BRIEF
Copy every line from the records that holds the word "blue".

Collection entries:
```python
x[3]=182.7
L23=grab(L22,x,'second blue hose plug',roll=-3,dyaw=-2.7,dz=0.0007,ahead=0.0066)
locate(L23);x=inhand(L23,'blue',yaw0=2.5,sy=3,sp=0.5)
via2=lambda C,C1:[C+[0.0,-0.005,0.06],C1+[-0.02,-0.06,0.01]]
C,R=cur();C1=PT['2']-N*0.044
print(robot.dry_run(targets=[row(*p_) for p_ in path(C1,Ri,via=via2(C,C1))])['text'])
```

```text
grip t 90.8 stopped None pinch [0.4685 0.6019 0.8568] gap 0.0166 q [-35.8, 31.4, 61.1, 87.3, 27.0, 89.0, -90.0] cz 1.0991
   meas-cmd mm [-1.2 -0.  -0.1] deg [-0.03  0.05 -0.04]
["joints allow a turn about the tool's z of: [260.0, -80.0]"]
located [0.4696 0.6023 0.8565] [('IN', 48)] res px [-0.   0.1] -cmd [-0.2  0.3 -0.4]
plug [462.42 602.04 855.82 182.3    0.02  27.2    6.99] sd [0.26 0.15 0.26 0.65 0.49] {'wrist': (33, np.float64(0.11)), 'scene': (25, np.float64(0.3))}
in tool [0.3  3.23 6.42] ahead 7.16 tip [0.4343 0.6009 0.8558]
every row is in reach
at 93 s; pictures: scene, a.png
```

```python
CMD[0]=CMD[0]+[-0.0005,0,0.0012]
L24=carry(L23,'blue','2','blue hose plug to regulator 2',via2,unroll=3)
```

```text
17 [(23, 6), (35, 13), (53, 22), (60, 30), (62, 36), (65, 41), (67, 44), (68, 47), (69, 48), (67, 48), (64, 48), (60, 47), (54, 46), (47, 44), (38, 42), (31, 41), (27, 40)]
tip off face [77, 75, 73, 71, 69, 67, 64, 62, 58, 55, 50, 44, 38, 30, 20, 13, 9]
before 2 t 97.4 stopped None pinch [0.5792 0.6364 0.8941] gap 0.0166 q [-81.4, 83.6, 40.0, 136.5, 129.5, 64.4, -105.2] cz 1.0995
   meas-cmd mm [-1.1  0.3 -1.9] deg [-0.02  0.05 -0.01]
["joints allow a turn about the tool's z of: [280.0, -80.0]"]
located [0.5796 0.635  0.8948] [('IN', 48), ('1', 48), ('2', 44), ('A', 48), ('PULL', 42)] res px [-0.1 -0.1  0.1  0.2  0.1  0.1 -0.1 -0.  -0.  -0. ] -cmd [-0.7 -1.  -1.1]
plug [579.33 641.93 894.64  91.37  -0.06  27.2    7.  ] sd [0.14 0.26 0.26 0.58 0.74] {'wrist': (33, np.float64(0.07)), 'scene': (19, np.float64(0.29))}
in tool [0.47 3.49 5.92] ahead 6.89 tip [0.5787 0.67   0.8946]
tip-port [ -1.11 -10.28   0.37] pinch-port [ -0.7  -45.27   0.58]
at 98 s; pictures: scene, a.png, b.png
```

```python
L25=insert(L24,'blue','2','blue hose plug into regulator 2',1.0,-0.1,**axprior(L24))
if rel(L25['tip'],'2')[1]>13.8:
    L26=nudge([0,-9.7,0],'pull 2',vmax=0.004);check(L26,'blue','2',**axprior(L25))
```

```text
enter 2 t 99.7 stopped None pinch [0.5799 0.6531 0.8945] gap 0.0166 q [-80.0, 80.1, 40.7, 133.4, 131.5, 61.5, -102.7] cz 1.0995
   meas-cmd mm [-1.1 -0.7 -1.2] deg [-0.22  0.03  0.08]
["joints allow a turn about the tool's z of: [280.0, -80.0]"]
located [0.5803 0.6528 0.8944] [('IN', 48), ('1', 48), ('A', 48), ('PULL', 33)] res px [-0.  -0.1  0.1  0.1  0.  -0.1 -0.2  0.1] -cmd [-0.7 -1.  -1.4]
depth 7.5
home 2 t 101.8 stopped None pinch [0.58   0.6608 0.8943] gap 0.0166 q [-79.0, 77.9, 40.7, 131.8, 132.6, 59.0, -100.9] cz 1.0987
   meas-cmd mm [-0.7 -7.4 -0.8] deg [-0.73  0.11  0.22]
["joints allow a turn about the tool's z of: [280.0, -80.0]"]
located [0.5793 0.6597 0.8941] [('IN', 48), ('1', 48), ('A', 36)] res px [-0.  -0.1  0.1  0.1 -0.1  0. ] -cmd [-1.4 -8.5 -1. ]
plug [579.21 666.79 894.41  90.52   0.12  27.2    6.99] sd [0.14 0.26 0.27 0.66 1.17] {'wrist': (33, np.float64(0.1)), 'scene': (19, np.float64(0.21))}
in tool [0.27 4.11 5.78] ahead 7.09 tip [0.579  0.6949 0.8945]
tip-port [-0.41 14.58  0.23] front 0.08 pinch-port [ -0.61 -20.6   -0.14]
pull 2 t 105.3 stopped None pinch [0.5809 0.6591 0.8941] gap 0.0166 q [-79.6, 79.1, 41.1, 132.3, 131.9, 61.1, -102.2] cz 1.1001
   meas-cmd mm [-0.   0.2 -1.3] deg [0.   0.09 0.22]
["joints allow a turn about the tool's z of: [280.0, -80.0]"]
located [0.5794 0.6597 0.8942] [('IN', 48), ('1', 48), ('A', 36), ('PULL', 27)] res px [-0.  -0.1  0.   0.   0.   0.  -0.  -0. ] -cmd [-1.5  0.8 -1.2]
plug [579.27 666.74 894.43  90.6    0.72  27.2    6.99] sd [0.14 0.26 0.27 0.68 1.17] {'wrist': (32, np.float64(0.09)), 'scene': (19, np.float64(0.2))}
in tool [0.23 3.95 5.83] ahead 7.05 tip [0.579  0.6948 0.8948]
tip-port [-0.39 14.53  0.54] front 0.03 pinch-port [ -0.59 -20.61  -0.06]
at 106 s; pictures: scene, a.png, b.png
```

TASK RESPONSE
L23=grab(L22,x,'second blue hose plug',roll=-3,dyaw=-2.7,dz=0.0007,ahead=0.0066)
locate(L23);x=inhand(L23,'blue',yaw0=2.5,sy=3,sp=0.5)
L24=carry(L23,'blue','2','blue hose plug to regulator 2',via2,unroll=3)
L25=insert(L24,'blue','2','blue hose plug into regulator 2',1.0,-0.1,**axprior(L24))
    L26=nudge([0,-9.7,0],'pull 2',vmax=0.004);check(L26,'blue','2',**axprior(L25))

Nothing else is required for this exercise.